И квартира его не выглядела ни как «лежбище» в любом значении этого слова, понятном рядовому хиппи, ни как пристанище «холостяка» в любом доступном для обычного неженатого мужчины смысле. Где фенечки и амулеты, где крутые постеры, где разбросанные по полу пустые пакеты и бутылки? Где заплесневевшие куски недоеденной пиццы, где завалы грязных носков, увенчанные чашками со странным настоем из чайных пакетиков и табачных окурков? Где «мужские изделия», где скомканные салфетки, где прожженные сигаретами дыры на софе?
Это было лежбище холостяка из «Сумеречной зоны», обитель призраков в мире четвертого измерения, какую вам удастся увидеть только в мистических фильмах. Жилище, которое указывало, что принадлежит богатому мужчине, не уточняя, что он за человек. Выдержанная в черно-белой гамме обстановка заставляла вспомнить знаменитую «модель Т»
[13]
Генри Форда, у которой кузов «может быть любого цвета, если этот цвет — черный». Сотни оттенков черного, чуточку серого, обилие стекла и хрома. Стены, напоминающие своим серо-стальным цветом борт крейсера, были испещрены абстрактными изображениями неопределенного цвета и смысла. Безукоризненной чистотой сиял и единственный признак жизни, если можно его так назвать, — номер «Файненшлт таймс» с острым как бритва, словно проутюженным сгибом, аккуратно сложенный на уголке стеклянного кофейного столика. Нет, это не было лежбище холостяка. Конспиративная квартира военной разведки, предназначенная для секретных переговоров и совещаний, обставленная не хватающими с неба звезд декораторами из «Сикрет сервис», — вот так правильней. Да-да, они существуют, и хотя название их должности звучит для военно-разведывательного мачо не бог весть как, но они-то именуют себя «инженерами камуфляжа» и пытаются забыть, что их сочли слишком серыми, слишком бескрылыми, слишком заурядными для службы в спецподразделениях ВВС. Думаю, об этом уже можно рассказать, не создавая угрозы для национальной безопасности.
Даже Ультра выглядел несколько смущенным из-за такой хирургической стерильности.

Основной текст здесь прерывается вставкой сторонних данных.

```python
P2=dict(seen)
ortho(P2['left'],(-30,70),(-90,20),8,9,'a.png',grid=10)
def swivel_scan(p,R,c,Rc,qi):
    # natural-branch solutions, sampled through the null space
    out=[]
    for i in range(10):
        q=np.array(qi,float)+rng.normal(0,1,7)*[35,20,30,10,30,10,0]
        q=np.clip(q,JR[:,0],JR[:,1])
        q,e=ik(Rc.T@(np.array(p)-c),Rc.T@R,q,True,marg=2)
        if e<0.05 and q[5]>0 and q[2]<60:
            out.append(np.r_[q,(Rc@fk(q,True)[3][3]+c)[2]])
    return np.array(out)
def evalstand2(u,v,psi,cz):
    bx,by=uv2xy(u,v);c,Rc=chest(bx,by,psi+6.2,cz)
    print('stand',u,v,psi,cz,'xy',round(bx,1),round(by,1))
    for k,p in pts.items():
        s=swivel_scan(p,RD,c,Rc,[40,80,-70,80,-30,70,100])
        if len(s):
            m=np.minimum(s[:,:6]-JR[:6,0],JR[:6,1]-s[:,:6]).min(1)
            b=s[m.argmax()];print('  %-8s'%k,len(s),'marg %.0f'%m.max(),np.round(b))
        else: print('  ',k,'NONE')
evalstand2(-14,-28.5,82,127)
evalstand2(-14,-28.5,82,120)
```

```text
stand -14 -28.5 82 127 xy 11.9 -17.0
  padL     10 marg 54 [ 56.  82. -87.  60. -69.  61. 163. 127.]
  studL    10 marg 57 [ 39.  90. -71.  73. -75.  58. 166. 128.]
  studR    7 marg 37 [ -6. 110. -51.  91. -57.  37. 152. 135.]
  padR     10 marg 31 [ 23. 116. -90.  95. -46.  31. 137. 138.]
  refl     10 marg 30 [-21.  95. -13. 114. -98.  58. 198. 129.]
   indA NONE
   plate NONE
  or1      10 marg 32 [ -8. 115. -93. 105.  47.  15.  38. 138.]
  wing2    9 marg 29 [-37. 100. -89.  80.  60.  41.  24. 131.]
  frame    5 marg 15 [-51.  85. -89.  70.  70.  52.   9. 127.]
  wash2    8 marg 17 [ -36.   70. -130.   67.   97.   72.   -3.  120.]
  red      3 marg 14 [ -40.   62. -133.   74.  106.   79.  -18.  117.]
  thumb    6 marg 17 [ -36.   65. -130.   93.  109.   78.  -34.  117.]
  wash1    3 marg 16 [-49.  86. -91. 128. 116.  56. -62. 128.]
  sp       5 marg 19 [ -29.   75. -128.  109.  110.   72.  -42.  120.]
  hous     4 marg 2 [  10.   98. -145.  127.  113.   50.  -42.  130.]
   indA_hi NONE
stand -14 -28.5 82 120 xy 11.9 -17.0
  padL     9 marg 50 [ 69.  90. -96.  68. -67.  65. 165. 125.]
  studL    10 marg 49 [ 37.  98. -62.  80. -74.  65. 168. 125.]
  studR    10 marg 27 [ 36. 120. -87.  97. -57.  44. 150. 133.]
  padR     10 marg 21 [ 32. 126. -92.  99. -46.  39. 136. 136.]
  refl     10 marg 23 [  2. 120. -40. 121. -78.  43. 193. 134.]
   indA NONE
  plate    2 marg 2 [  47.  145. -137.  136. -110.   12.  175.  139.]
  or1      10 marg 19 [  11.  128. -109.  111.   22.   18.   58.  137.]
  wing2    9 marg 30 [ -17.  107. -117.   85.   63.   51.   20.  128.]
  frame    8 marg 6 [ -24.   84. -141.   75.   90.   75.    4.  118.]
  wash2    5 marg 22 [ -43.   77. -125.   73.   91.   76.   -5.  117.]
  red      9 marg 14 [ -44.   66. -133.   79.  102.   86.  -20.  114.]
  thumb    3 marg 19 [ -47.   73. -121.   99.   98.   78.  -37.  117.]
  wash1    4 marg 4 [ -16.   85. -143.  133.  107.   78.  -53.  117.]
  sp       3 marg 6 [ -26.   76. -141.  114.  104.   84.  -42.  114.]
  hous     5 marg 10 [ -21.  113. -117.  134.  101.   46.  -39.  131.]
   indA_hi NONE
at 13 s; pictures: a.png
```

— Извините за беспорядок, — попытался как можно ироничнее сказать он.
Просто смешно.
— Слишком усердная домработница, — продолжал он, но Миранда застыла в разочарованном изумлении. Ни одна вещь здесь не выглядела так, будто бы к ней вообще хоть кто-то прикасался.

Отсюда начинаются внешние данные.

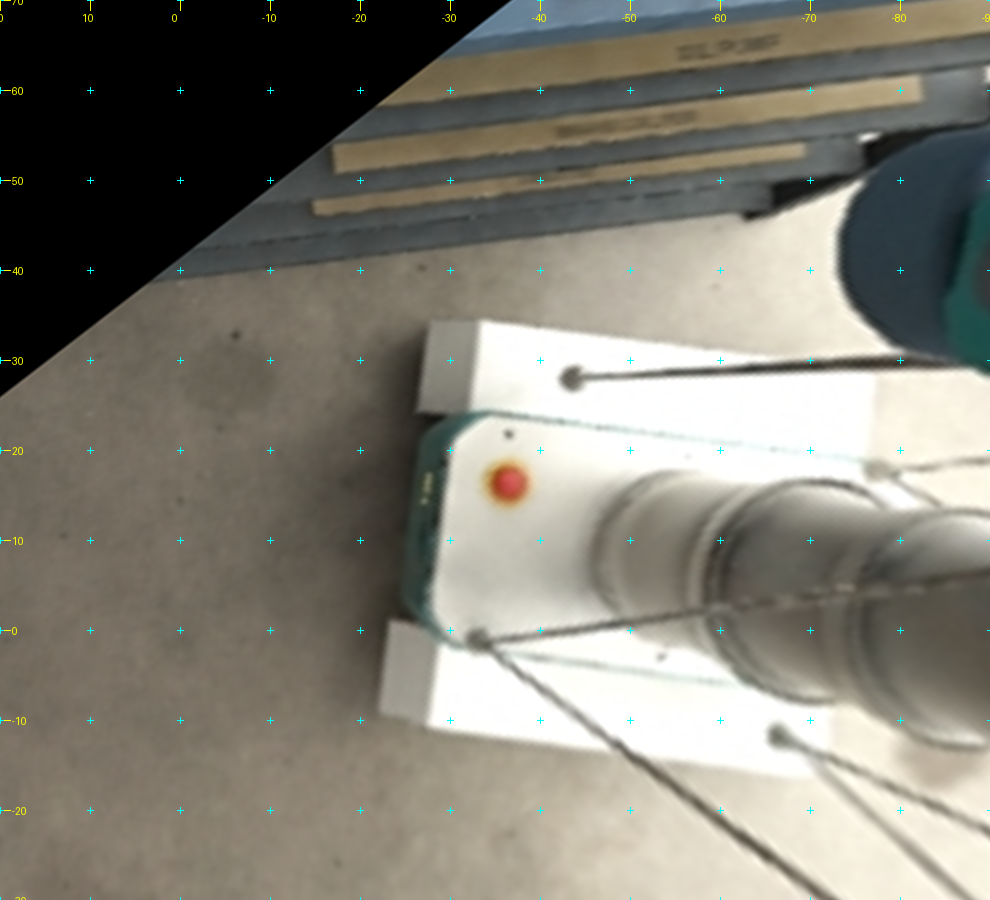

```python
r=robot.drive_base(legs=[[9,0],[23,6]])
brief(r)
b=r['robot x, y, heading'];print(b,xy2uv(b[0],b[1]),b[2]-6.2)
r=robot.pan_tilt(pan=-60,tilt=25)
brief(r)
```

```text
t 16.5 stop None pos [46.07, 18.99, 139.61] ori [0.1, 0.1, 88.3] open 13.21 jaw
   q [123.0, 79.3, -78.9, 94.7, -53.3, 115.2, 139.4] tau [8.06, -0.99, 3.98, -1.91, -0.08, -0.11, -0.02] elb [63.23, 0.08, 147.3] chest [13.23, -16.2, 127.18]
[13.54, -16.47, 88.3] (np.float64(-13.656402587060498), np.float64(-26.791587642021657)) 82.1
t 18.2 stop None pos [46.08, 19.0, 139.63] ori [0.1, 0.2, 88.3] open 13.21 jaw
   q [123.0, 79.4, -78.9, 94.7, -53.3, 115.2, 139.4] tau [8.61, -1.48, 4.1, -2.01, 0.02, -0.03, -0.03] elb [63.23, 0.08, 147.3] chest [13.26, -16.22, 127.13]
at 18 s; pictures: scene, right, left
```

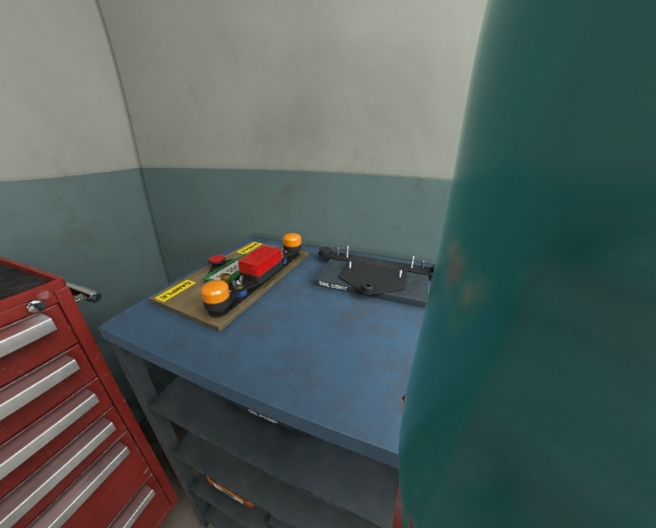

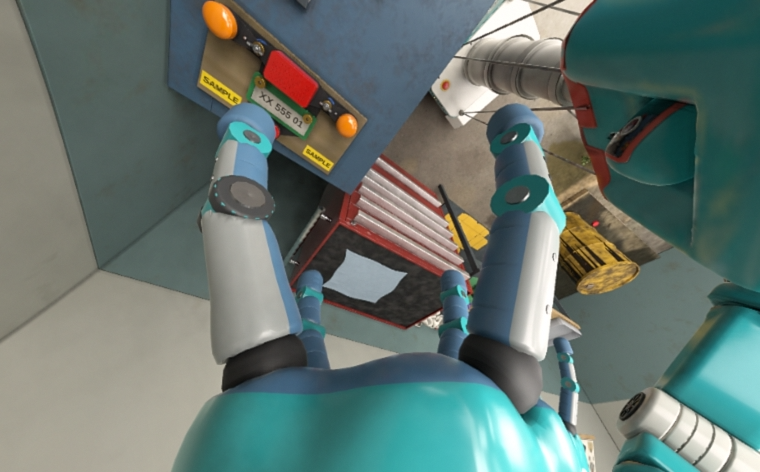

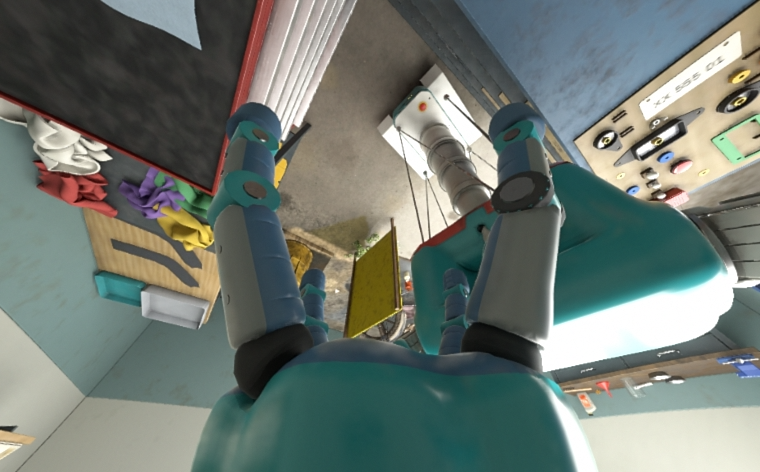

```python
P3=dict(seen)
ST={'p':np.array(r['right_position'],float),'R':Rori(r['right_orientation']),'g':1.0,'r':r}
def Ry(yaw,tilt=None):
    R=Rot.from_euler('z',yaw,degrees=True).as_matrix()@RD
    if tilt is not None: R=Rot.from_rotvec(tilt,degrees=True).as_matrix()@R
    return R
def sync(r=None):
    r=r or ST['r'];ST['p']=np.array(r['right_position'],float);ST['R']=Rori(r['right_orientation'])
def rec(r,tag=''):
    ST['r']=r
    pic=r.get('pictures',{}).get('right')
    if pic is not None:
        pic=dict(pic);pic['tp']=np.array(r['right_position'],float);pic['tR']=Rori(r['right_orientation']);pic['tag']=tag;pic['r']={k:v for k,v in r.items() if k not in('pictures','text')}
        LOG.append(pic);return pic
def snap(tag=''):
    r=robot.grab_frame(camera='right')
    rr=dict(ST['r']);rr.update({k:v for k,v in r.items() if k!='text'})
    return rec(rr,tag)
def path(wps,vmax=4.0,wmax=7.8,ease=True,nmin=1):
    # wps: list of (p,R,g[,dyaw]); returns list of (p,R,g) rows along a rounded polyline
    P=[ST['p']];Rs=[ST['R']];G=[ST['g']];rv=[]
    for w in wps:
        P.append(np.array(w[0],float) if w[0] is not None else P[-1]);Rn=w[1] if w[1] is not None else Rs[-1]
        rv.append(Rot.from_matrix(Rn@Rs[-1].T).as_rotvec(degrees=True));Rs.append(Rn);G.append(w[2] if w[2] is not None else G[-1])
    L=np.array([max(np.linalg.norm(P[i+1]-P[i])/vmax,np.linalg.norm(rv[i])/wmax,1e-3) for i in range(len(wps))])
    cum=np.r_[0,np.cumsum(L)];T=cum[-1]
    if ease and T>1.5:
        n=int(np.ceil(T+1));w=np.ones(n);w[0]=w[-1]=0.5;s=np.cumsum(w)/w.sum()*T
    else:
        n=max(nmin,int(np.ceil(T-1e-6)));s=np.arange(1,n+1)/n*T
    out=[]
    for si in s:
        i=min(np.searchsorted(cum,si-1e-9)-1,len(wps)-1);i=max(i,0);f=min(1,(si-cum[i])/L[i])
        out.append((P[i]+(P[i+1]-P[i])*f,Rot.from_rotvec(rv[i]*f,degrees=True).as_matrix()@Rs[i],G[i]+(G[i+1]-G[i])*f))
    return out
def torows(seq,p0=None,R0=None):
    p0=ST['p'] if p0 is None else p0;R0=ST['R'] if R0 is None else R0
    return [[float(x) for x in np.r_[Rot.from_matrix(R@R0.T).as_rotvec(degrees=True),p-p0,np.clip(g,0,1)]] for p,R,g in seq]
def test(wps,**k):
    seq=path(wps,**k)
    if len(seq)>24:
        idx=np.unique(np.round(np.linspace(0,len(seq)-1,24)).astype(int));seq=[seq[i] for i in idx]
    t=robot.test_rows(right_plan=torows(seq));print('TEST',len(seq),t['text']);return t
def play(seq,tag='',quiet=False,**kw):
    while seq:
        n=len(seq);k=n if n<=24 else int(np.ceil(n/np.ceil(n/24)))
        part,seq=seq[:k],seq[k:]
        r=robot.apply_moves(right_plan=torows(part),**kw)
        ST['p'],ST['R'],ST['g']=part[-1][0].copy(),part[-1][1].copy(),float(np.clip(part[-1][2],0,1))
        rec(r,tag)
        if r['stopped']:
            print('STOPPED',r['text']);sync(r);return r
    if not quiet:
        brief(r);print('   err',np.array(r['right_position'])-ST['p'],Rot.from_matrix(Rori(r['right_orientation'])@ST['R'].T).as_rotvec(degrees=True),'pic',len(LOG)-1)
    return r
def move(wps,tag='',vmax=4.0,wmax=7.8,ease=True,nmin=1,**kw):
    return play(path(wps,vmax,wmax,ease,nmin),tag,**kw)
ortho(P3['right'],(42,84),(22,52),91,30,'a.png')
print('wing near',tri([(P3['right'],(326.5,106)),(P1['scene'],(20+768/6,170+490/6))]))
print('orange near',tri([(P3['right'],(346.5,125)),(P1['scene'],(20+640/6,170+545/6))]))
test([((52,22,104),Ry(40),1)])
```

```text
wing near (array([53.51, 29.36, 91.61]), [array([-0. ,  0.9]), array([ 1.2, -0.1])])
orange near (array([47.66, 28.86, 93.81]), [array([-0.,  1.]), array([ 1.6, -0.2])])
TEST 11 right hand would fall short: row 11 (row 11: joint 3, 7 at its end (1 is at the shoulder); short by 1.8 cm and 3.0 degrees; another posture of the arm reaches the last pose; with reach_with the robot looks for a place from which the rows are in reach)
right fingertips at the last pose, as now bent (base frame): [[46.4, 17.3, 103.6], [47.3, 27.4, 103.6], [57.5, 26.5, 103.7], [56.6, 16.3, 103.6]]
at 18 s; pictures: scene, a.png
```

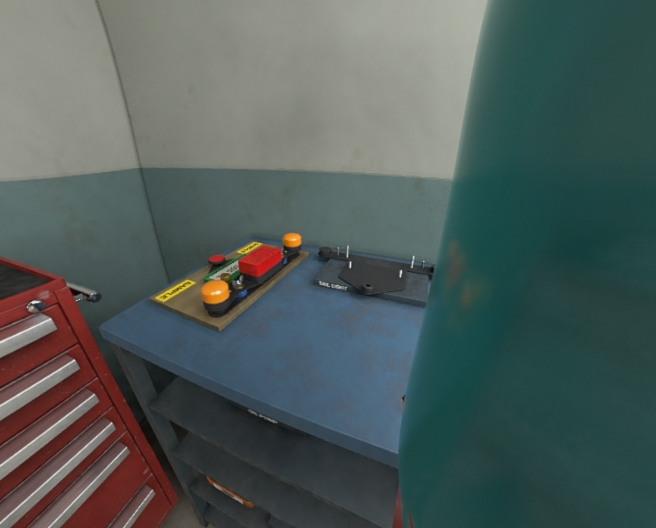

— Наверное, вы ей переплачиваете, — откликнулась она, проводя пальцем по черному мрамору буфетной полки, где пыли было не больше, чем снега на Таити.

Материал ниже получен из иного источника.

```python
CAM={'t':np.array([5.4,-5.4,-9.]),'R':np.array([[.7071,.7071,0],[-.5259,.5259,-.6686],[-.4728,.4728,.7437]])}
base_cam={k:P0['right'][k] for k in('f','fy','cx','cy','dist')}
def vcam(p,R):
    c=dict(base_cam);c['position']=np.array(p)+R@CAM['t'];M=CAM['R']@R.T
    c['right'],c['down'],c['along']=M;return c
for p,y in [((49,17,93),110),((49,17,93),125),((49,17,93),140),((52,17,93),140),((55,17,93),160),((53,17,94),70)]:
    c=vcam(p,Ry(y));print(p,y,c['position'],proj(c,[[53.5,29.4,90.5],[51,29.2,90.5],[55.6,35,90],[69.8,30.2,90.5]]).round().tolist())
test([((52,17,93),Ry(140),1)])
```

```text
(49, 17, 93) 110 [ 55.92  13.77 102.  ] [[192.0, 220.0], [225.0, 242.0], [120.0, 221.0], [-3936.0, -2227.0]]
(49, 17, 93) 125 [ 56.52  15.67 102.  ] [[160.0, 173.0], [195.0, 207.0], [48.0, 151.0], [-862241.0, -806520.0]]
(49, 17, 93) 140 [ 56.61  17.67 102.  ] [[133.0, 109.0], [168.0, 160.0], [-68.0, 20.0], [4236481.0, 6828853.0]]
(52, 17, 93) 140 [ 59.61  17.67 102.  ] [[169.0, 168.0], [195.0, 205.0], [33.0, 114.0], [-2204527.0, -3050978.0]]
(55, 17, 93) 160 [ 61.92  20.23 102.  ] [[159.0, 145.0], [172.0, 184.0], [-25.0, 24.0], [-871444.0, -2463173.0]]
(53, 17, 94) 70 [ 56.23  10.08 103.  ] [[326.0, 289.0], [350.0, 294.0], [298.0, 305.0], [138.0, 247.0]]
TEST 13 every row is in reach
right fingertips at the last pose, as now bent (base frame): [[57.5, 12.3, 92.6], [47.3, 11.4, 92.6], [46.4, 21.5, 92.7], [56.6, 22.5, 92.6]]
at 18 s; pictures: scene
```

— Хотите выпить? — спросил Фердинанд, озираясь и мучительно вспоминая, где тут кухня.
— Пожалуй, мне бы надо, вы же помните, переодеться. В этом пальто становится слишком жарко.
— Да-да, конечно. Моя спальня вон там, — он неопределенно помахал рукой, указав как минимум на три двери, — не стесняйтесь, возьмите из гардероба все, что захотите.
Миранду это еще больше огорчило. Если он не задумываясь подпускает ее к своей спальне и гардеробу, явно он не прячет там свои скелеты. Очевидно, он с большим хитроумием бережет свои тайны, или, еще того хуже, у него их просто нет. К чему же они придут, если из двоих только ей одной хочется скрывать все в своей нынешней и прошлой жизни и за все, что было, оправдываться? Забавно, он не остановил ее, когда она вместо двери в спальню открыла стенной шкаф, где стеной были сложены стерильно чистые спортивные костюмы и кроссовки; стена эта рухнула, точно Берлинская.